LONDON (TheDeal) -- European stocks rose on Monday as March gains in eurozone economic sentiment and the business climate indicator added to confidence that the recovery is gathering pace.
In London, the FTSE 100 was up 0.49% at 6,888.41, while in Paris, the CAC 40 added 0.98% to 5,083.56. In Frankfurt, the DAX jumped 1.45% to 12,040.40.
Indices rose after the latest data from the European Commission showed that economic sentiment in the eurozone improved by 1.6 points to 103.9 in March, and gained 0.9 points to 106.1 the 28-nation E.U., continuing the upward trend observed since the start of the year.
A separate report showed that the business climate indicator for the euro area advanced by 0.14 points to 0.23 in March, as managers' production expectations as well as their views on past production, overall order books and export orders improved significantly.
In London, insurance claims processor Quindell (QUPPF) jumped 8.15%. It announced an agreement to sell its professional services division to Australian law firm Slater and Gordon for an initial £637 million ($946 million) in cash.
The seller also said it will use proceeds from the sale of its largest unit to repay debt and for general working capital and investment purposes.
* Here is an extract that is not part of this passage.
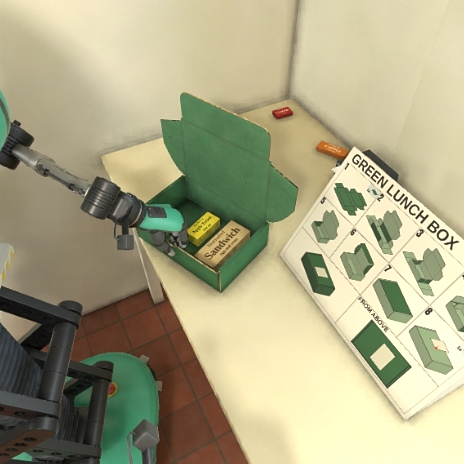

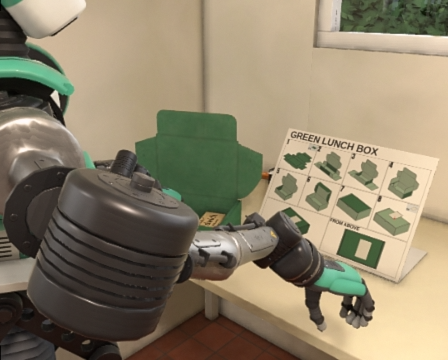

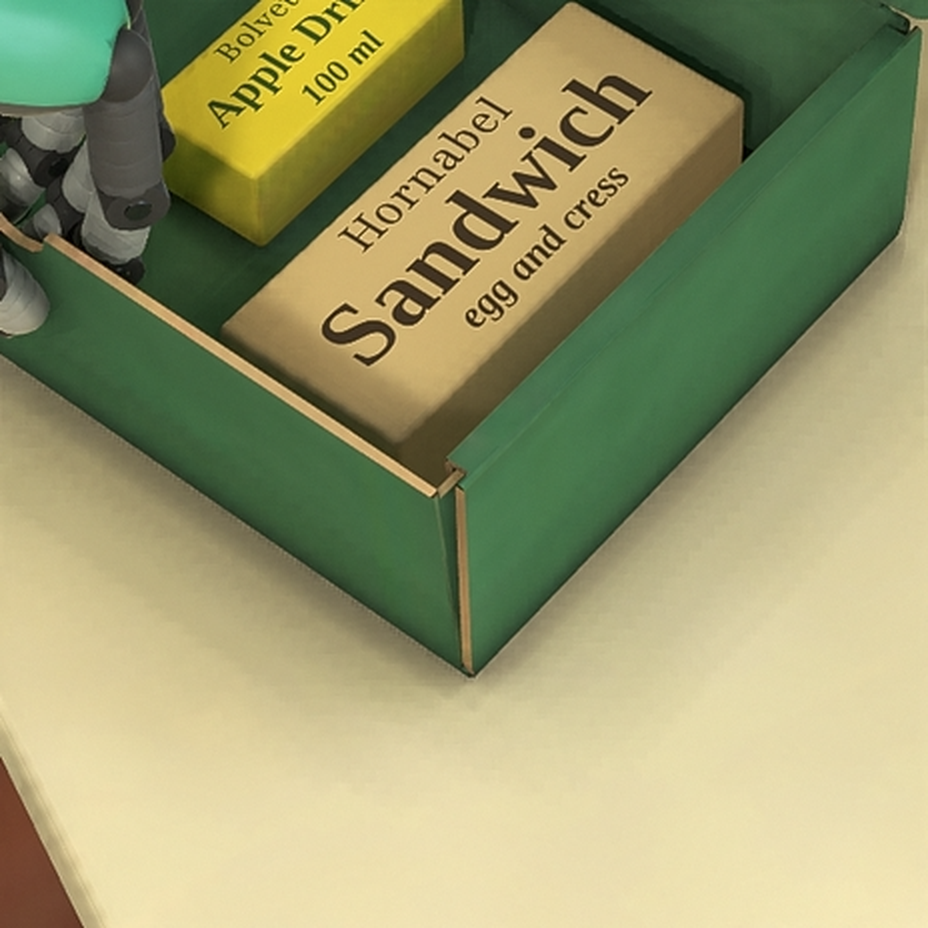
It will also narrow its focus to insurance-related technology as it takes a more conservative accounting approach.
Also in London, Kingfisher (KGFHY) rose 2.68% after the company announced that it's calling off its acquisition of French home improvement and do-it-yourself retailer Mr Bricolage after failing to get the necessary antitrust clearance.
The £275 million ($302 million) deal had been conditional on getting clearance by March 31, but Kingfisher said that an extension could not be agreed by all parties. In a statement, Kingfisher said it's considering all of its options.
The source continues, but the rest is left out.